If not, it would be on its way. 

3

“Half a percent of the world’s population,” Gaetano said, “owns 40 percent of the world’s wealth. Four million people. The ones threatening her are a few random and apparently unconnected individuals, out of four million.”

“Individuals running the founders’ organisations?” “Yes, but indirectly, not as members. They operate through networks of proxies and subsidiaries, the way they operate their share holdings and finances. And they don’t have a secret underground HQ in Antarctica, or a hollowed-out mountain in the Himalayas. They have something much better: their corporations. When they want a task done, or an object made, they divide it down to its smallest components and farm it out to subsidiaries and sub-subsidiaries.” When Anwar stayed silent, Gaetano added, “Maybe Rafiq’s one of them.”

“No. He’s rich, but not that rich. He has millions, but the people you’re talking about have billions. Or trillions.” But Anwar was thinking, Currency isn’t only money, it’s also power and knowledge, and there Rafiq must be in their league. This was beginning to worry him. His mind was racing, but he If this is real, it’s the worst combination of threats: a cell, like Black Dawn, but with trillions. I must talk to Arden.

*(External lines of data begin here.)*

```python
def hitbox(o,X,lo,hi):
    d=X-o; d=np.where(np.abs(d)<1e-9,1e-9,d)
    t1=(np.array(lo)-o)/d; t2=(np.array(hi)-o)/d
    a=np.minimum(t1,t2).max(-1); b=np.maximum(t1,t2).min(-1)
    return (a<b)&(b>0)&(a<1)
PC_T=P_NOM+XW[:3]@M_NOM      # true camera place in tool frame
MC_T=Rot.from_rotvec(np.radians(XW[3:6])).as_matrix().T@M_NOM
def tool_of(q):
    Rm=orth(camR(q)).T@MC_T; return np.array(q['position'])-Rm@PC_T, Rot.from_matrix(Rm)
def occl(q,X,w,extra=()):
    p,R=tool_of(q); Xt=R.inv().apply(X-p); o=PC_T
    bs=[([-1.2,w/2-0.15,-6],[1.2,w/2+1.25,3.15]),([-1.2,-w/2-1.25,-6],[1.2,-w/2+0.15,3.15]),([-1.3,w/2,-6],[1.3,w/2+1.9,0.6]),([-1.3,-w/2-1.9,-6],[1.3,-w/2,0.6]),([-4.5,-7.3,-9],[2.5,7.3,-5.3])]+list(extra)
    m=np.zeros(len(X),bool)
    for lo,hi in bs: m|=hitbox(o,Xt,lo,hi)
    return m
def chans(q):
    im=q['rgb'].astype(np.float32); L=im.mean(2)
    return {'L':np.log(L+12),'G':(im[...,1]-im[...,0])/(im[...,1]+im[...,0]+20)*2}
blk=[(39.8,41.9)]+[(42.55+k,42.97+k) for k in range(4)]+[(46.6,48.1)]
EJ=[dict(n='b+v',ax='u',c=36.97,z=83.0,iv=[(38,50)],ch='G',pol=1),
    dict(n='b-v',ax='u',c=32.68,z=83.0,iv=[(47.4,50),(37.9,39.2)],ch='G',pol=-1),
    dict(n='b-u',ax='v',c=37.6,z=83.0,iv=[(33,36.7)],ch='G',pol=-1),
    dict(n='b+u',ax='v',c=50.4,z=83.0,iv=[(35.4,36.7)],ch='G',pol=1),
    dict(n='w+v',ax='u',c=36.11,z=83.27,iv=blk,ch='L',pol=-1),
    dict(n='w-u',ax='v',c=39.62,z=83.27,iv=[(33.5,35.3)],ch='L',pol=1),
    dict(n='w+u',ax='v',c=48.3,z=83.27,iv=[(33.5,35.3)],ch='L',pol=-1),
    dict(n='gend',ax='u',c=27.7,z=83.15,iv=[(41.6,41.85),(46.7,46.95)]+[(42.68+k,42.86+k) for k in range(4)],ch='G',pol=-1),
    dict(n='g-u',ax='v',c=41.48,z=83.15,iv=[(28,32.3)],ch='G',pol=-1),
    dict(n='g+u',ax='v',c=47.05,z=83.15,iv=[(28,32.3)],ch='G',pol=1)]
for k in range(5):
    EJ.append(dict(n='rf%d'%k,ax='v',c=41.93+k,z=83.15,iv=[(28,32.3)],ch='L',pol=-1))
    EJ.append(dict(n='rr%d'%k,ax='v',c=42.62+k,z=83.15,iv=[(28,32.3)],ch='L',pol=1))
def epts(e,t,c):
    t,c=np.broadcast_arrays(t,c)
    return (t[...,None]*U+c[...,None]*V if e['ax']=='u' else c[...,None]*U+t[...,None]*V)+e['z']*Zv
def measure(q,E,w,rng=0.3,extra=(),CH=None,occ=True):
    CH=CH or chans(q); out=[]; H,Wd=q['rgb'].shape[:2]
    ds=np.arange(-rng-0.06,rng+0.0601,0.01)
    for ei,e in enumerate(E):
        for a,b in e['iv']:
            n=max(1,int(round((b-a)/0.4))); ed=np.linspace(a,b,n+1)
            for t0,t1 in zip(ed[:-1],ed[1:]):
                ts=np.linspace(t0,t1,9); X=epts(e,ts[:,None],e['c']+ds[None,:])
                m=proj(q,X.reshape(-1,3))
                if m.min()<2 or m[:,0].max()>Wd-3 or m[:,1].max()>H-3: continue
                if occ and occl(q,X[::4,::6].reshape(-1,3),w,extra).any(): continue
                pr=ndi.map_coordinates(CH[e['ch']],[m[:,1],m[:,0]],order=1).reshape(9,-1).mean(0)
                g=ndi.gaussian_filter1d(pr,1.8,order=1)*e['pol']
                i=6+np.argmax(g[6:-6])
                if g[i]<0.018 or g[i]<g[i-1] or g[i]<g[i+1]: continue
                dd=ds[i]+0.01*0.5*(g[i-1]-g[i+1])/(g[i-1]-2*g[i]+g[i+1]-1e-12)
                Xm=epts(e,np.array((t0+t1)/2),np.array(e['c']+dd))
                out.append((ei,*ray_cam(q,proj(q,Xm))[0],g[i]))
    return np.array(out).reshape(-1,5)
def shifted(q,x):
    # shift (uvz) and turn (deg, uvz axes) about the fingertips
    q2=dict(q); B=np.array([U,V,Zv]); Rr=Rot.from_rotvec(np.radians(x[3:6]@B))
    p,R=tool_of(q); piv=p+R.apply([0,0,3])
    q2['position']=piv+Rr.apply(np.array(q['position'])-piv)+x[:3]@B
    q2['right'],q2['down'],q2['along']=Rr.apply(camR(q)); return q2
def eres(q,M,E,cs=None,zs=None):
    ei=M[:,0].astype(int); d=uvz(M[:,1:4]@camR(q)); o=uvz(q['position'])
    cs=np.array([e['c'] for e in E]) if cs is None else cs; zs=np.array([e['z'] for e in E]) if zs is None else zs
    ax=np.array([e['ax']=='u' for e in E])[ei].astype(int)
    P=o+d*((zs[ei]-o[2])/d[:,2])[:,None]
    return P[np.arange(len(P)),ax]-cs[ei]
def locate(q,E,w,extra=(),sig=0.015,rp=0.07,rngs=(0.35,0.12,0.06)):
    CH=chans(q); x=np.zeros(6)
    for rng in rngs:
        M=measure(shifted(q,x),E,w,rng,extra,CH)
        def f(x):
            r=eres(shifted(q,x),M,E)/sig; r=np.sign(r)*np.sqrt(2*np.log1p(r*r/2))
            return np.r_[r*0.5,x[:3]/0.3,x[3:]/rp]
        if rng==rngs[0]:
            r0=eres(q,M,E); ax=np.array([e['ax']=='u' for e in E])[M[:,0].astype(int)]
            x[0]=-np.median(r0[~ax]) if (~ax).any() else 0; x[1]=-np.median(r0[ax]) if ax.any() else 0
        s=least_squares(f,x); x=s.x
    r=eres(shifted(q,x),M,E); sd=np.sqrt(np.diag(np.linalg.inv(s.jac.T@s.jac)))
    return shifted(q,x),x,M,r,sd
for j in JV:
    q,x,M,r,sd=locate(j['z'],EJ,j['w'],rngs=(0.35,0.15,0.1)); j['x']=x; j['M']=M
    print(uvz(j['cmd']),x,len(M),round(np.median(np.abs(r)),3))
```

Gaetano waited politely for Anwar to digest this—he hadn’t been convinced by Anwar’s convincing poker face—before he continued. “I think they’re putting together something intricate and far-reaching, and her death is only a part of it. But... a handful of people, unconnected, not even members of the founders’ organisations. Out of four million. I don’t think you can easily locate or identify them.”